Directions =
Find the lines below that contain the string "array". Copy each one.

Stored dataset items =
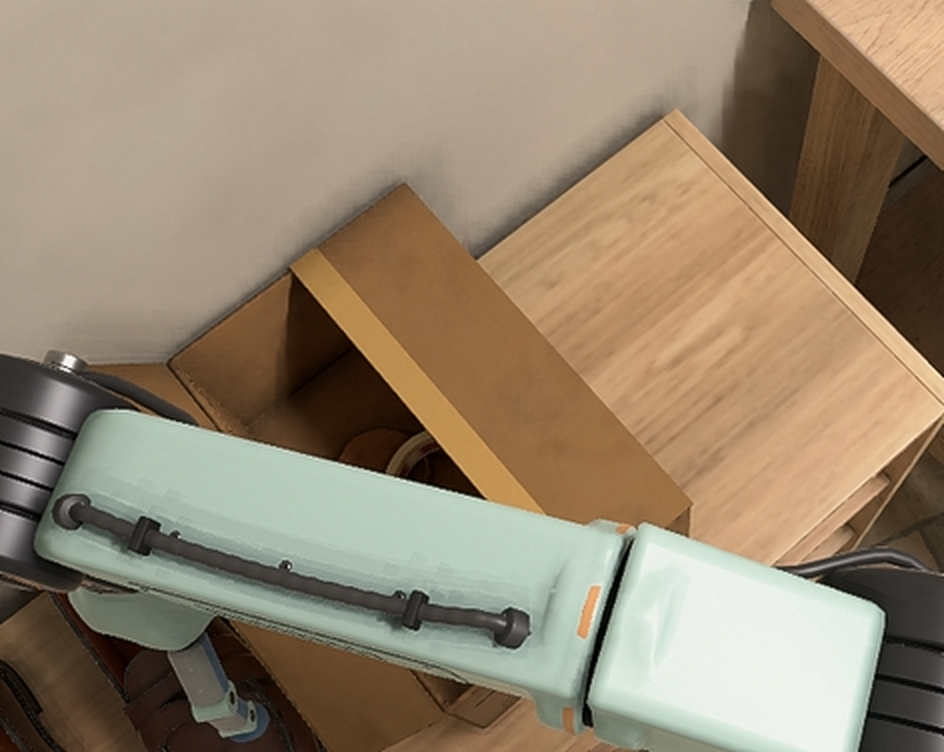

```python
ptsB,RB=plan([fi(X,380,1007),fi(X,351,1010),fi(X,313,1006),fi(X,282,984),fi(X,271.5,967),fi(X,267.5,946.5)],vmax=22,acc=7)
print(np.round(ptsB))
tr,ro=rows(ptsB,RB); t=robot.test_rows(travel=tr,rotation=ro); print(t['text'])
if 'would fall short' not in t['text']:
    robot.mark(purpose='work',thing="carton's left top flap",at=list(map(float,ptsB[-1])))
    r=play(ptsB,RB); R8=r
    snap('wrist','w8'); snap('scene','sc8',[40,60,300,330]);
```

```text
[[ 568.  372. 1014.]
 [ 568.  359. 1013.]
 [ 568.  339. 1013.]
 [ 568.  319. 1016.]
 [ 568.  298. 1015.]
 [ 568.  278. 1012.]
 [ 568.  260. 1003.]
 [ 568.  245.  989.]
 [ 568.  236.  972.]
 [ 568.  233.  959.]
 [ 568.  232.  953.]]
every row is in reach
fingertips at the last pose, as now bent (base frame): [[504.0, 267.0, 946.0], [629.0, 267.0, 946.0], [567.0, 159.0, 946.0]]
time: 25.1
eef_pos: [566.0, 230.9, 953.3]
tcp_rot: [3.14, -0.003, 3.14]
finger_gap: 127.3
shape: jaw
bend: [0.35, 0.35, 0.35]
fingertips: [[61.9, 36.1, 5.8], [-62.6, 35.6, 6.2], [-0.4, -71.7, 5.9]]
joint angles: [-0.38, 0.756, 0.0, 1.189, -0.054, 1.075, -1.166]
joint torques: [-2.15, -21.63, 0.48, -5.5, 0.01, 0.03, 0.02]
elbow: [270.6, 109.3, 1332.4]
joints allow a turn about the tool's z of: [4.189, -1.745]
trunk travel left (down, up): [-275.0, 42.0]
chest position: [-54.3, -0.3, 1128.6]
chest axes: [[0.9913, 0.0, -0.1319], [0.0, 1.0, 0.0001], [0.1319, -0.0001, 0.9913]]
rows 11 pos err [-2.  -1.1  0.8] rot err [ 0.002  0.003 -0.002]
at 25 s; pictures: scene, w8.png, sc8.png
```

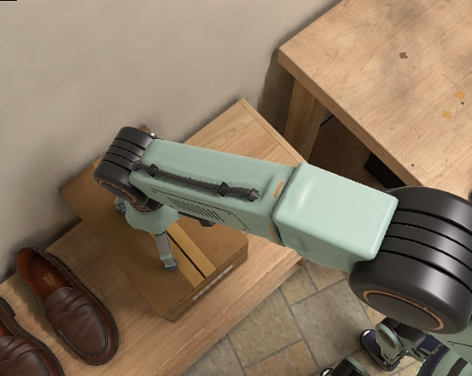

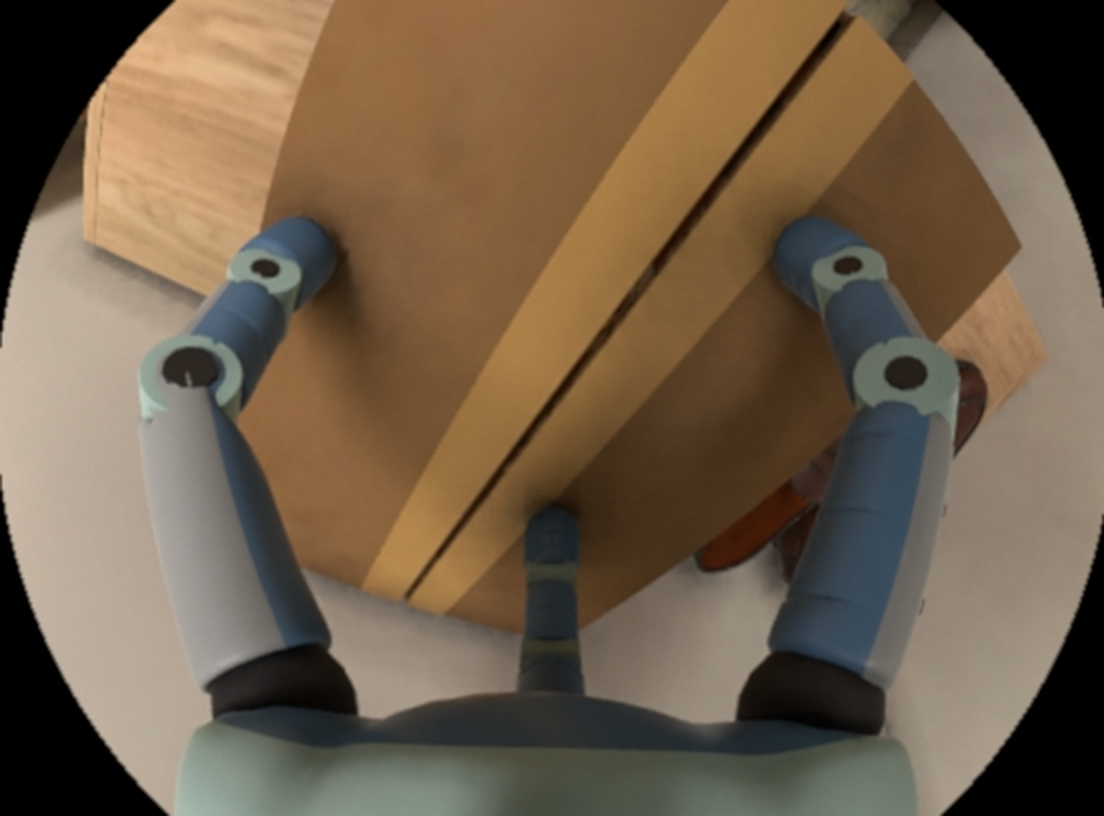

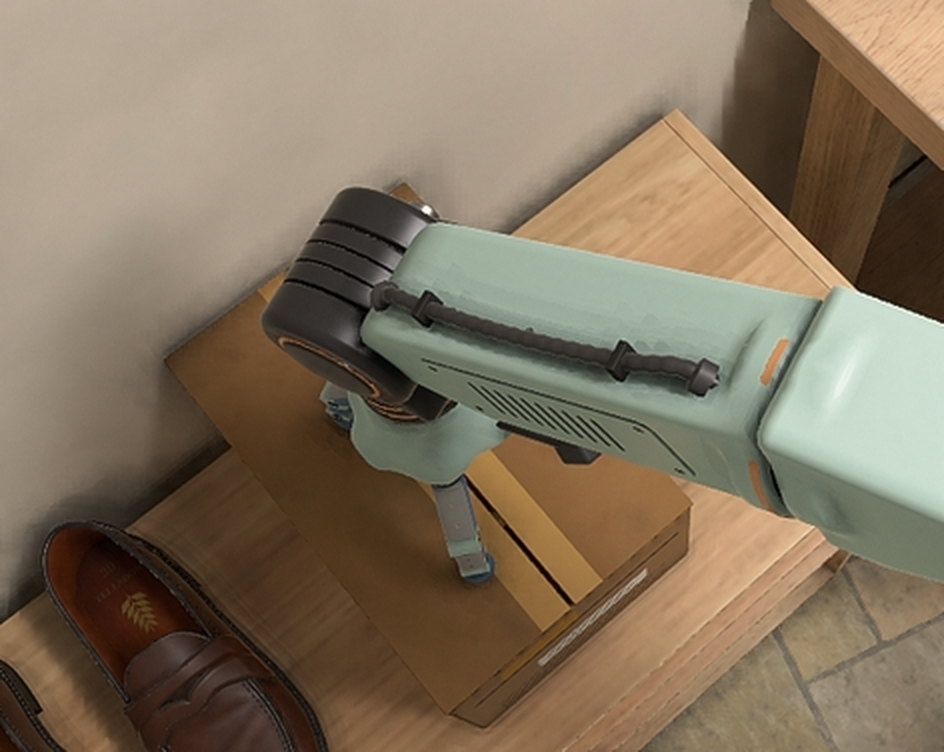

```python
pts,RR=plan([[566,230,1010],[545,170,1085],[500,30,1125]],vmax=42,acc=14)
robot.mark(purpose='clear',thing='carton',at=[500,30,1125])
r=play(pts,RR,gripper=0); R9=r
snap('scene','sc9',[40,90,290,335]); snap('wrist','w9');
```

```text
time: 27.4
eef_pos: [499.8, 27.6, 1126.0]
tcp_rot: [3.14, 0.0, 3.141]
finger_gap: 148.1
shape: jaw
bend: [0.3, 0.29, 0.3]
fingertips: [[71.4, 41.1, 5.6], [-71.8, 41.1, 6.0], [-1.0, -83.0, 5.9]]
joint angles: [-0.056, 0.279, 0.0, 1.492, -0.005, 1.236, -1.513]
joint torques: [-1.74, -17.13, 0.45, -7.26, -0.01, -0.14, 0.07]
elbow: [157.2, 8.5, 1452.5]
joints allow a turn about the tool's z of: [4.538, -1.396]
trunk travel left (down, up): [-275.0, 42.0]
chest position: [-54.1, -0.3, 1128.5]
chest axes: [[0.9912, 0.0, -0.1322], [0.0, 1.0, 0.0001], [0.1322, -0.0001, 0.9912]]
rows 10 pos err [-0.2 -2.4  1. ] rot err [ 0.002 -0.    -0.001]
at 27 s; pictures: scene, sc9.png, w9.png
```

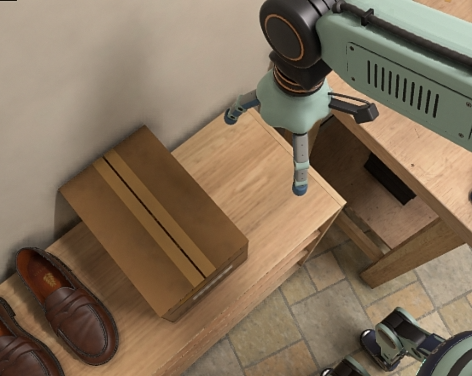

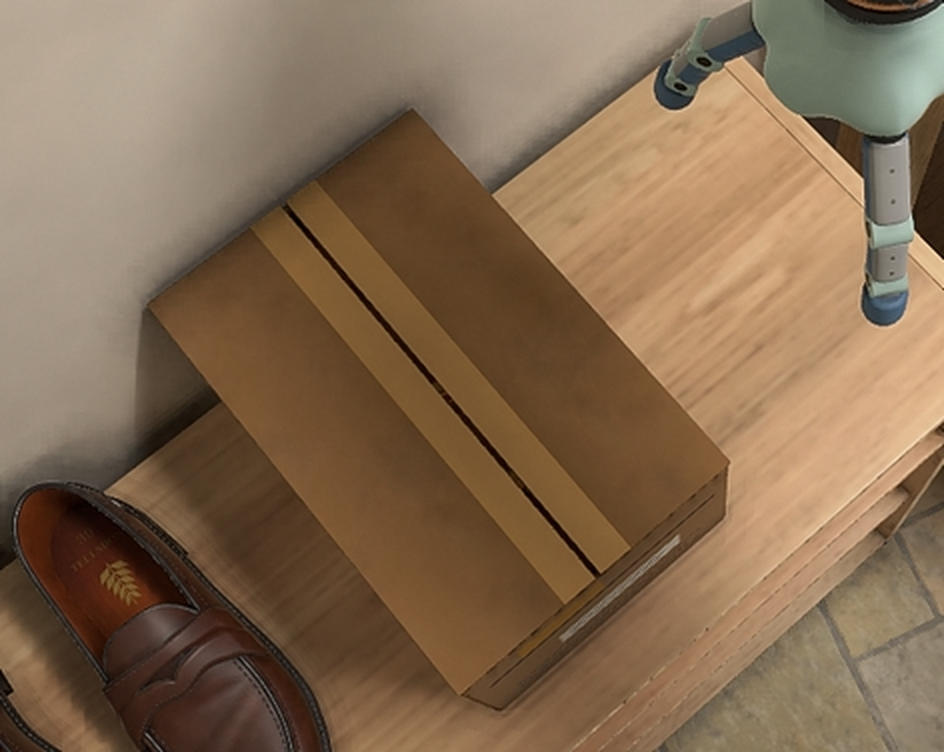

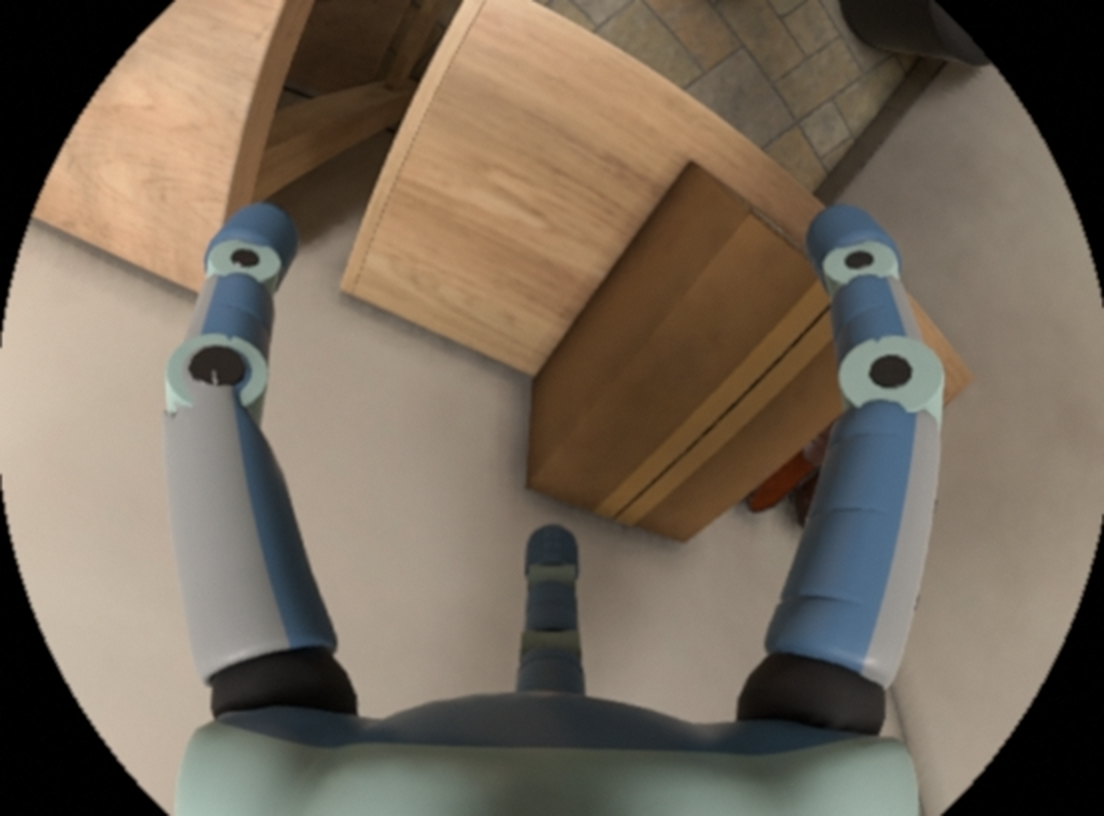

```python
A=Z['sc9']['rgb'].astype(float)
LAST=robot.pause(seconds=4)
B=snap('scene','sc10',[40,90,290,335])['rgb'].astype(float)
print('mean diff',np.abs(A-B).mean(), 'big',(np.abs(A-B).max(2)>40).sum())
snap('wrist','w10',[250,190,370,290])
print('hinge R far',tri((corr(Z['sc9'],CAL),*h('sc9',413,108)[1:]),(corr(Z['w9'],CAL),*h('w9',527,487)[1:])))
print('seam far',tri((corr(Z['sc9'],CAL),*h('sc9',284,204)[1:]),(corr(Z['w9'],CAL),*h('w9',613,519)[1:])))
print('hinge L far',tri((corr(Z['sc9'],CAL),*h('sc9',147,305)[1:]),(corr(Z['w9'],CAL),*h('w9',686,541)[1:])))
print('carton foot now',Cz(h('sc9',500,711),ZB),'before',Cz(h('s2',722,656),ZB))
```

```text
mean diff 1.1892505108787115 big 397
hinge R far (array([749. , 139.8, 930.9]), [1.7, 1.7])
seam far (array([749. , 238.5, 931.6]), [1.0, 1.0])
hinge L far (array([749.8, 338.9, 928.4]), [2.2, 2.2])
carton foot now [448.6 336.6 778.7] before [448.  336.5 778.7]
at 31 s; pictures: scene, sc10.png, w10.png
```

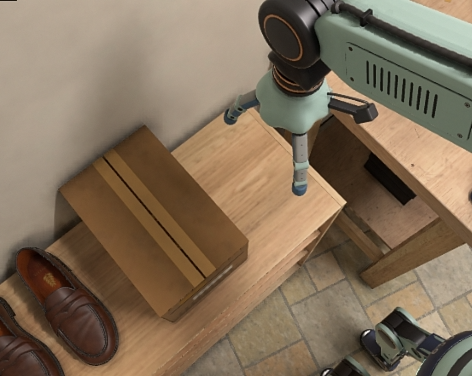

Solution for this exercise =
hinge R far (array([749. , 139.8, 930.9]), [1.7, 1.7])
seam far (array([749. , 238.5, 931.6]), [1.0, 1.0])
hinge L far (array([749.8, 338.9, 928.4]), [2.2, 2.2])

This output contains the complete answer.